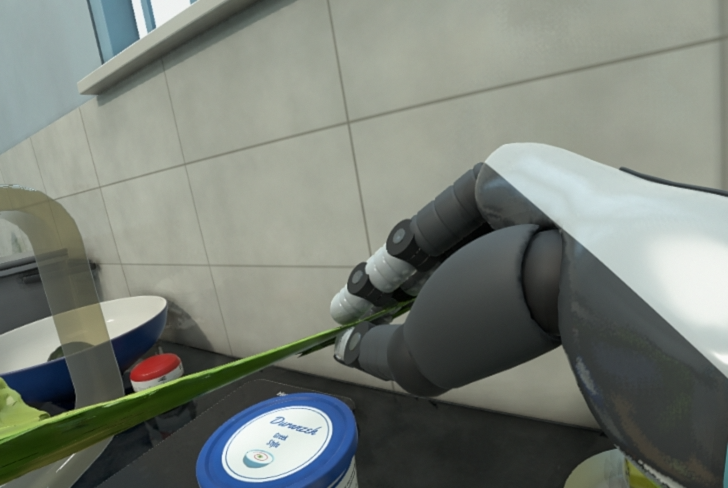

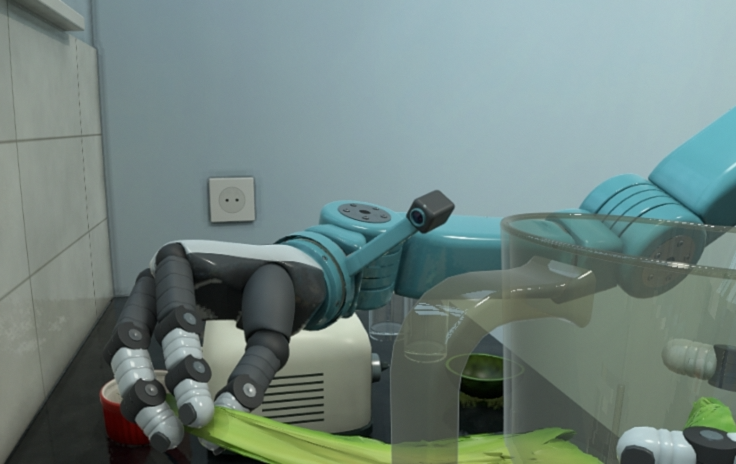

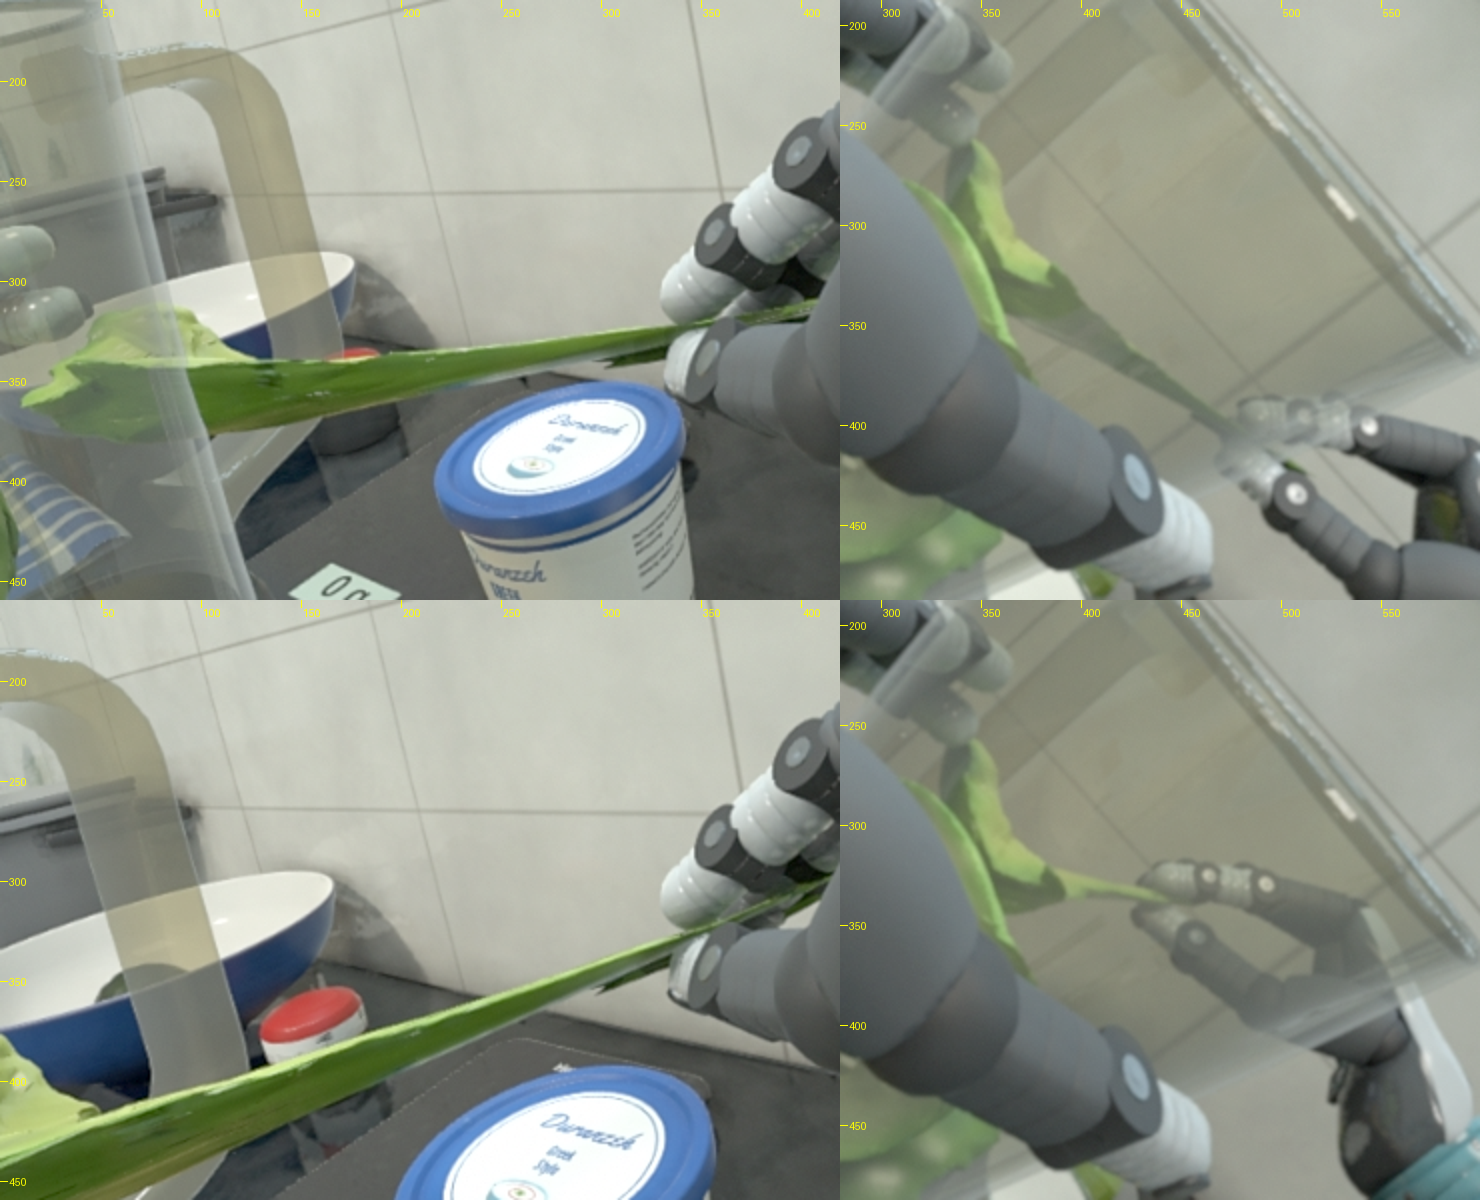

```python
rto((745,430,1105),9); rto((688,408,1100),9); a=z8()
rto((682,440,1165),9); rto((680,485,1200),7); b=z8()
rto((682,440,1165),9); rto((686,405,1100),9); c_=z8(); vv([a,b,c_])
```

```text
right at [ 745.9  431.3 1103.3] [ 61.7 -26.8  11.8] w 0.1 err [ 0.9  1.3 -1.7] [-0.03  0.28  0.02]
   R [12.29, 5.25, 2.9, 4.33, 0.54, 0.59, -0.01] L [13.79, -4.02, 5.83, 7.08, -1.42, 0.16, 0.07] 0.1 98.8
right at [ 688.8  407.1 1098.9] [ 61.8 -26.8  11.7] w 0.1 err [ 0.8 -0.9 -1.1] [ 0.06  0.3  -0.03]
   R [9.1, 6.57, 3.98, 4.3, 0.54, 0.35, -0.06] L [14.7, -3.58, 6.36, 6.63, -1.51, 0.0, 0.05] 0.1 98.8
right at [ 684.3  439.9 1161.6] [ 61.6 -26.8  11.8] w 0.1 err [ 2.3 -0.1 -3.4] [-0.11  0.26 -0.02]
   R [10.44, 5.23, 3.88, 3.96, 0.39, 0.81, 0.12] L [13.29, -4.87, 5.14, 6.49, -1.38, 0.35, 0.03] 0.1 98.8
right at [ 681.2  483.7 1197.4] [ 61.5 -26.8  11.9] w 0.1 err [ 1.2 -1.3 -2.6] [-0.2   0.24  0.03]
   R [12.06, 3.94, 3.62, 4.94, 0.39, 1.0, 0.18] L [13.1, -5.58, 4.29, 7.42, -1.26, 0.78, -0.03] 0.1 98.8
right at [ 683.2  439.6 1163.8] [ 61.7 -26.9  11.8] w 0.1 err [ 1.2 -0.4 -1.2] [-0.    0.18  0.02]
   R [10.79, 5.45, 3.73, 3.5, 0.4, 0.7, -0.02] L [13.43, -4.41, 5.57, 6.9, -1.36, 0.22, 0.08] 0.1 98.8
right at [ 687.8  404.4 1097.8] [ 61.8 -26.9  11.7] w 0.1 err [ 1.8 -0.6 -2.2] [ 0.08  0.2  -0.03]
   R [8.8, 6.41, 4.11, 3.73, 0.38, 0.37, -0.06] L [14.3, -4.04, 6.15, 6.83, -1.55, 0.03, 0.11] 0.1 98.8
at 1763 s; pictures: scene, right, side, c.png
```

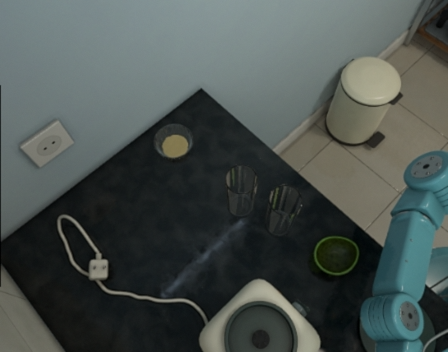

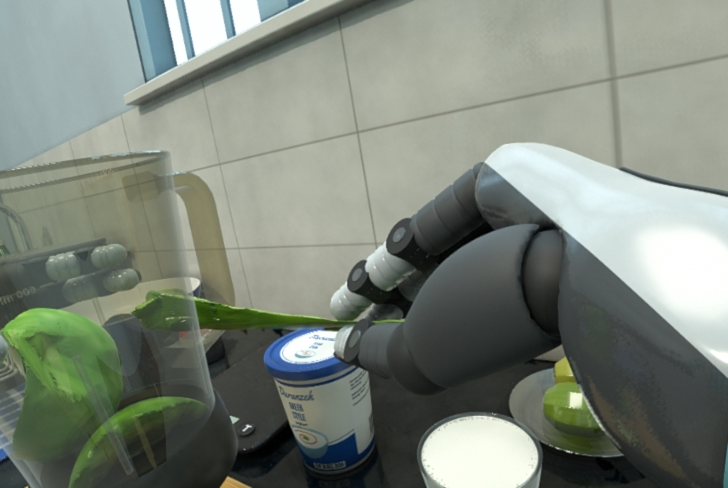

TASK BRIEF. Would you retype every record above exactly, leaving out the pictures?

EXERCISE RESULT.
```python
rto((745,430,1105),9); rto((688,408,1100),9); a=z8()
rto((682,440,1165),9); rto((680,485,1200),7); b=z8()
rto((682,440,1165),9); rto((686,405,1100),9); c_=z8(); vv([a,b,c_])
```

```text
right at [ 745.9  431.3 1103.3] [ 61.7 -26.8  11.8] w 0.1 err [ 0.9  1.3 -1.7] [-0.03  0.28  0.02]
   R [12.29, 5.25, 2.9, 4.33, 0.54, 0.59, -0.01] L [13.79, -4.02, 5.83, 7.08, -1.42, 0.16, 0.07] 0.1 98.8
right at [ 688.8  407.1 1098.9] [ 61.8 -26.8  11.7] w 0.1 err [ 0.8 -0.9 -1.1] [ 0.06  0.3  -0.03]
   R [9.1, 6.57, 3.98, 4.3, 0.54, 0.35, -0.06] L [14.7, -3.58, 6.36, 6.63, -1.51, 0.0, 0.05] 0.1 98.8
right at [ 684.3  439.9 1161.6] [ 61.6 -26.8  11.8] w 0.1 err [ 2.3 -0.1 -3.4] [-0.11  0.26 -0.02]
   R [10.44, 5.23, 3.88, 3.96, 0.39, 0.81, 0.12] L [13.29, -4.87, 5.14, 6.49, -1.38, 0.35, 0.03] 0.1 98.8
right at [ 681.2  483.7 1197.4] [ 61.5 -26.8  11.9] w 0.1 err [ 1.2 -1.3 -2.6] [-0.2   0.24  0.03]
   R [12.06, 3.94, 3.62, 4.94, 0.39, 1.0, 0.18] L [13.1, -5.58, 4.29, 7.42, -1.26, 0.78, -0.03] 0.1 98.8
right at [ 683.2  439.6 1163.8] [ 61.7 -26.9  11.8] w 0.1 err [ 1.2 -0.4 -1.2] [-0.    0.18  0.02]
   R [10.79, 5.45, 3.73, 3.5, 0.4, 0.7, -0.02] L [13.43, -4.41, 5.57, 6.9, -1.36, 0.22, 0.08] 0.1 98.8
right at [ 687.8  404.4 1097.8] [ 61.8 -26.9  11.7] w 0.1 err [ 1.8 -0.6 -2.2] [ 0.08  0.2  -0.03]
   R [8.8, 6.41, 4.11, 3.73, 0.38, 0.37, -0.06] L [14.3, -4.04, 6.15, 6.83, -1.55, 0.03, 0.11] 0.1 98.8
at 1763 s; pictures: scene, right, side, c.png
```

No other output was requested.